The Hatch-Wyden-Ryan TPA bill has as its objective “reducing or eliminating” tariffs on agricultural products. Thus, even Japan’s opening offer – to reduce but never eliminate tariffs on nearly 600 products – satisfied this objective, demonstrating this objective is meaningless. And, while former Chairman Camp said that Japanese “exclusions from tariff elimination translate to Congressional opposition,” the bill does not mention comprehensive tariff elimination even as a negotiating objective, much less as a requirement.

Environment

The TPP negotiations are taking a different approach on environment than we did in the May 10th Agreement and in our FTAs with Peru, Panama, Colombia and Korea, where we stated simply that each country was obligated to implement seven multilateral environmental agreements. TPP negotiators are trying to build the same obligations from scratch, and we still do not know if they have succeeded. Words like “endeavor” and “take steps to” are not going to lead to the revolutionary changes we have been told to expect. The President said at Nike recently that the TPP environmental chapter would “help us do things that haven’t been done before.” Actually, we have done these things before. In addition to the May 10th Agreement, Peru included a special annex on deforestation. It needs more vigorous enforcement.

The Hatch-Wyden-Ryan TPA bill is obsolete in providing objectives since the TPP is already taking a different approach. The TPA bill also does not address whether or how climate change issues should be handled in TPP, an issue raised by other countries in the TPP negotiations.

Investment and Investor-State Dispute Settlement

There are now more cases of private investors challenging environmental, health, and other regulations in nations – even nations with strong and independent judicial systems and rules of law. Just last month, an investor won a NAFTA ISDS case in which the government of Nova Scotia denied a permit to develop a quarry in an environmentally sensitive area.

Other investment disputes involve ‘plain packaging’ of tobacco products in Australia aimed at protecting public health and pharmaceutical patent requirements in Canada. This issue is receiving heightened scrutiny among negotiators and from a broad range of interested parties. Some of our TPP partners do not support ISDS or are seeking safeguards to ensure that nations preserve their right to regulate. The Economist magazine, the Cato Institute, and the Government of Germany (the birthplace of ISDS) have also recently expressed concerns with ISDS.

As far back as 2007, when the May 10th Agreement was reached, we recognized growing concerns over investment and ISDS. We insisted that our trade agreements with Peru, Panama, Colombia, and Korea include new preambular language clarifying that the investment obligations in those agreements were not intended to provide foreign investors with greater substantive rights than U.S. investors have under U.S. law.

Over the past few years, our concerns over the investment text and ISDS have become even greater. Nevertheless, our negotiators have refused to include the May 10th Agreement preambular language in TPP, and the text of the investment chapter in TPP is basically the same as the model adopted 10 years ago, even though conditions have changed dramatically in the past 10 years, and calls for changes to or elimination of the chapter have intensified. Despite proposals to include new safeguards in the ISDS mechanism, the Administration has not made any attempts to incorporate them.

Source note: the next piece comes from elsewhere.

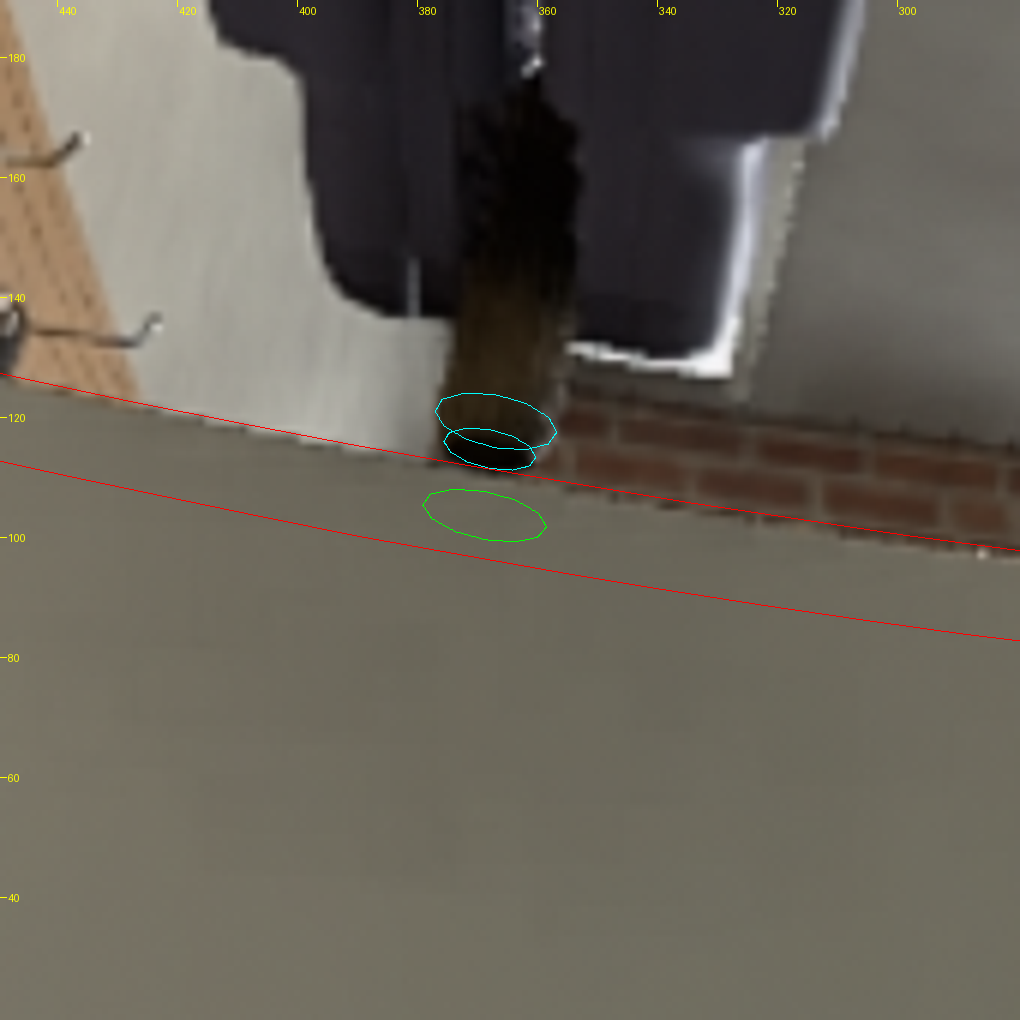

The Hatch-Wyden-Ryan TPA investment negotiating objective is the same as it was 12 years ago, and again is obsolete.

Worker Rights

TPP does not yet ensure compliance by TPP parties that have labor laws and practices that fall far short of international standards contained in the May 10th Agreement even though TPP is expected to include the May 10th Agreement language.

Vietnam presents the greatest challenge we have ever had in ensuring compliance. Workers there are prohibited from joining any union independent of the communist party. While the Administration is discussing these issues with Vietnam, Members of Congress and stakeholder advisors have not yet seen any proposal to address these critical issues.

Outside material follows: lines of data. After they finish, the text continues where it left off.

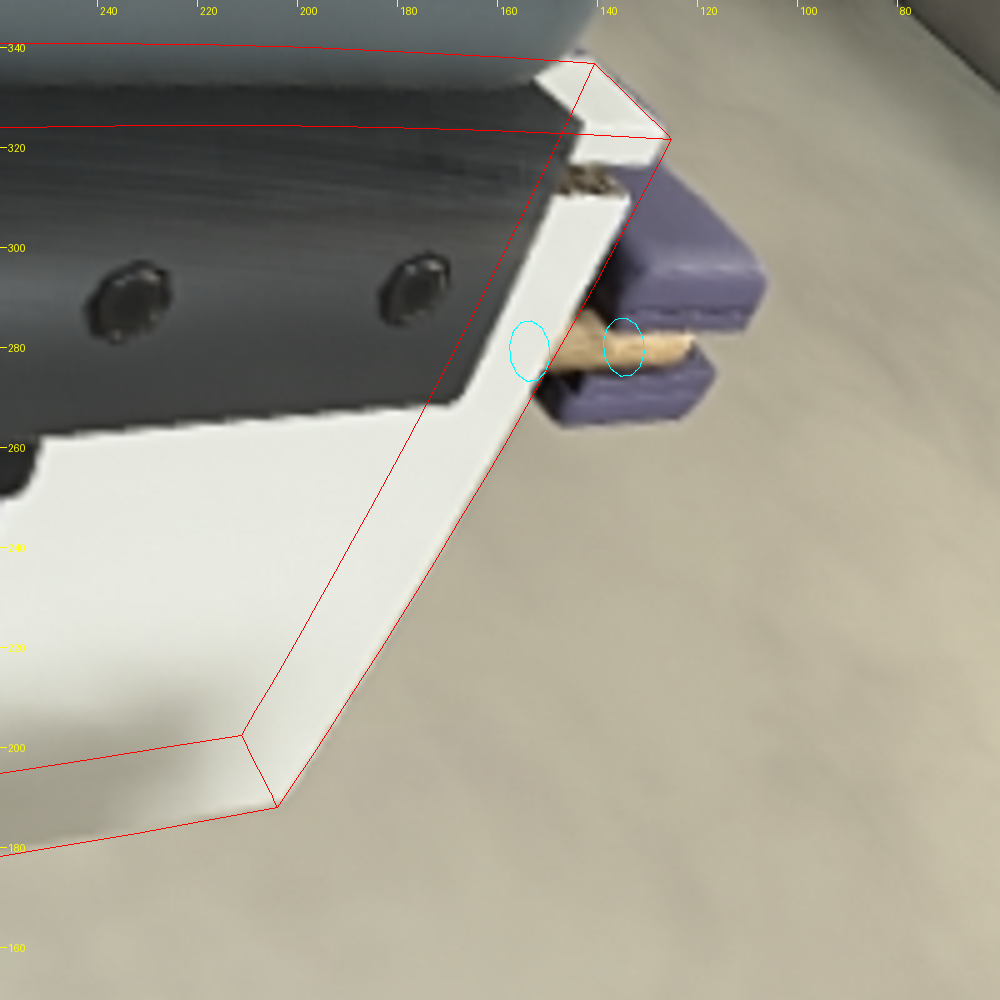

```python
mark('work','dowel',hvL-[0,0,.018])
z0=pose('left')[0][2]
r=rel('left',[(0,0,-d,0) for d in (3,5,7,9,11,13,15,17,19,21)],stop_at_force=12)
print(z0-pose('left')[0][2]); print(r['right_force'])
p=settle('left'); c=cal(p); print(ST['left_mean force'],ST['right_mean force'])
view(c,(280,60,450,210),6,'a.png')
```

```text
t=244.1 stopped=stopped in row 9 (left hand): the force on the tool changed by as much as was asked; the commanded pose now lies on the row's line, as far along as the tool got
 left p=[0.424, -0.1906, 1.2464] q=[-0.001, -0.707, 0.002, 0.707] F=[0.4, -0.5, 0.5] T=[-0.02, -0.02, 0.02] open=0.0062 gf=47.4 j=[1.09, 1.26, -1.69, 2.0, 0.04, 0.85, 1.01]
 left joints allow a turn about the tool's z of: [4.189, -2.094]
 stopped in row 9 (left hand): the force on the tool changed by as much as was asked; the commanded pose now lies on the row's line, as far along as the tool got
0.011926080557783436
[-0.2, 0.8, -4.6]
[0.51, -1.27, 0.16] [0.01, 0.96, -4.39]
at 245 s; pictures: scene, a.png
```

On a recent trip to Vietnam, I met a woman who had been thrown in jail for four years for trying to organize workers in an independent union. We cannot simply have the right written obligation in the agreement and expect that some future dispute settlement panel is going to ensure meaningful change on the ground for workers. The Administration has not committed to ensuring that all changes to laws and regulations are made before Congress votes – as was the case with Peru, Panama and Colombia.

The Administration also does not make available to Members of Congress any “consistency plan” they are discussing with Vietnam so that we can evaluate the changes to Vietnamese laws and practices they are seeking. But, from what I understand, any plan will fall far short of bringing Vietnam into compliance with basic ILO standards, as required under the May 10th Agreement. For example, I am concerned Vietnam may refuse to agree to allow industry-wide unions to form – a clear inconsistency with ILO standards. 

Our negotiators also have refused to accept our suggestion that an independent panel be established from the beginning to ensure compliance with the labor obligations and expedite a dispute. Without such a structure, future cases will need to be built from scratch by outside groups and submitted to the U.S. government, a process which has taken several years for the Department of Labor to act on in Honduras and Guatemala.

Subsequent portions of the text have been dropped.